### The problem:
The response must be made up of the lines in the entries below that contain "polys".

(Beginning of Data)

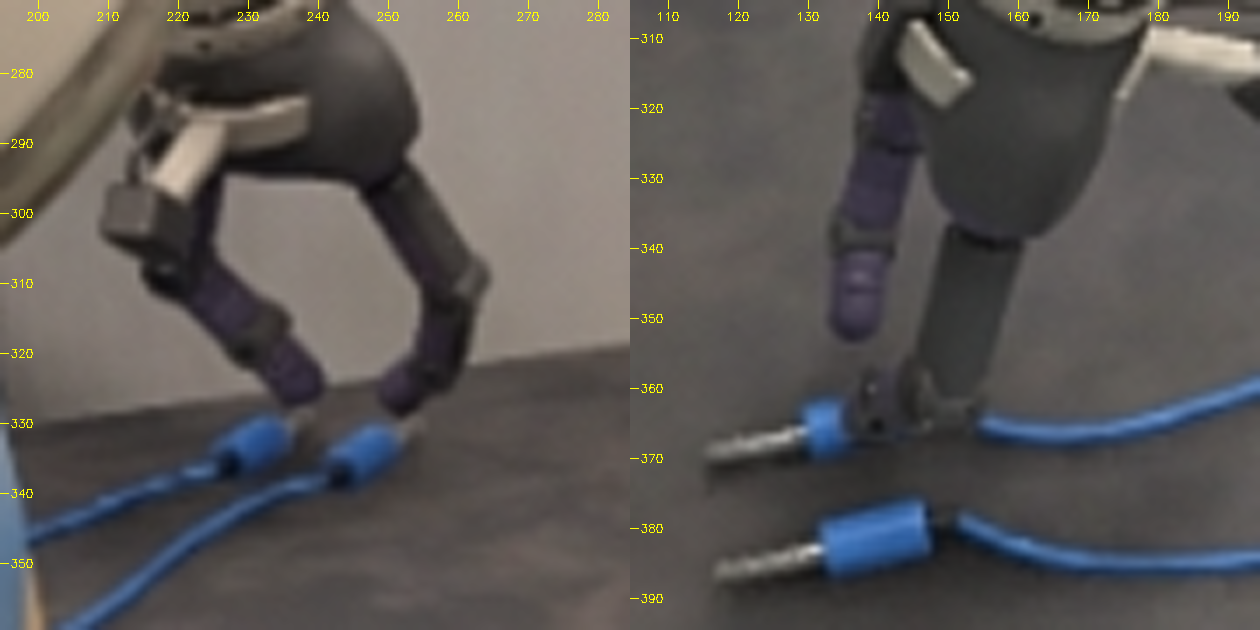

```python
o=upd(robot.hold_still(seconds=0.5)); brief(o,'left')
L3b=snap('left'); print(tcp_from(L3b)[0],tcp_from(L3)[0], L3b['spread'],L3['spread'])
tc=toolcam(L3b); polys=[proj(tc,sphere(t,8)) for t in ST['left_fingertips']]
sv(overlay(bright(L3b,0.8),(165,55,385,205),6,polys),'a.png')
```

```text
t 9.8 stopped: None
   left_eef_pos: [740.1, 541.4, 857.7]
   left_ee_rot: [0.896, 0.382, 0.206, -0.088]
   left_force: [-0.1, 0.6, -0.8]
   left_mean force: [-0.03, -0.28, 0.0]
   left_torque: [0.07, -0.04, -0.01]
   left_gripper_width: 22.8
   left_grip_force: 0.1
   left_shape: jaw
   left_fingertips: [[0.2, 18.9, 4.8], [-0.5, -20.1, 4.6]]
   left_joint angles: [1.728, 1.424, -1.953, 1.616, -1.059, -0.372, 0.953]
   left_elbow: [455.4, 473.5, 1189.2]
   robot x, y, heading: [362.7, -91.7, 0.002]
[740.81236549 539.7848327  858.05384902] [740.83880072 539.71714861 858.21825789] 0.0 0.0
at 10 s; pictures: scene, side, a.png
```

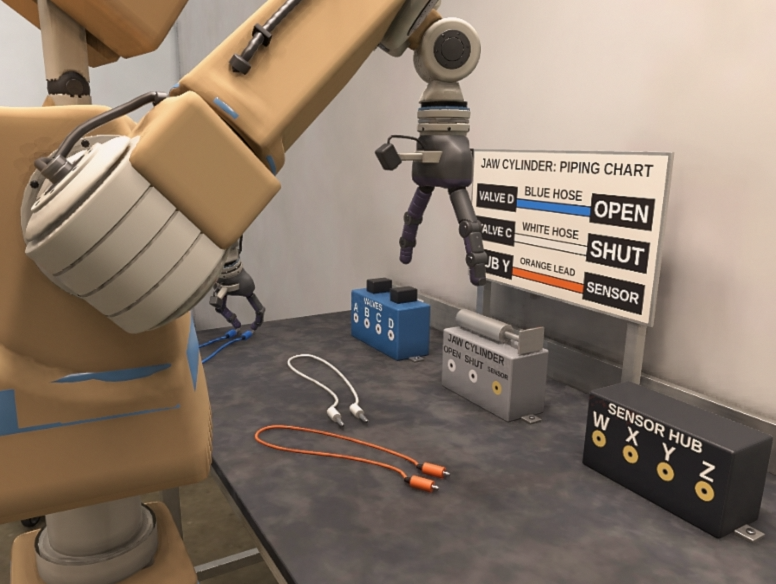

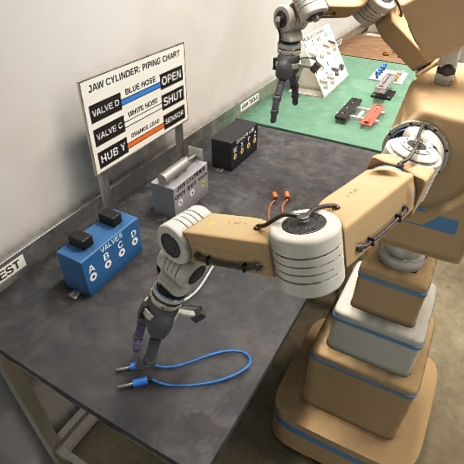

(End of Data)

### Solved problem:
tc=toolcam(L3b); polys=[proj(tc,sphere(t,8)) for t in ST['left_fingertips']]
sv(overlay(bright(L3b,0.8),(165,55,385,205),6,polys),'a.png')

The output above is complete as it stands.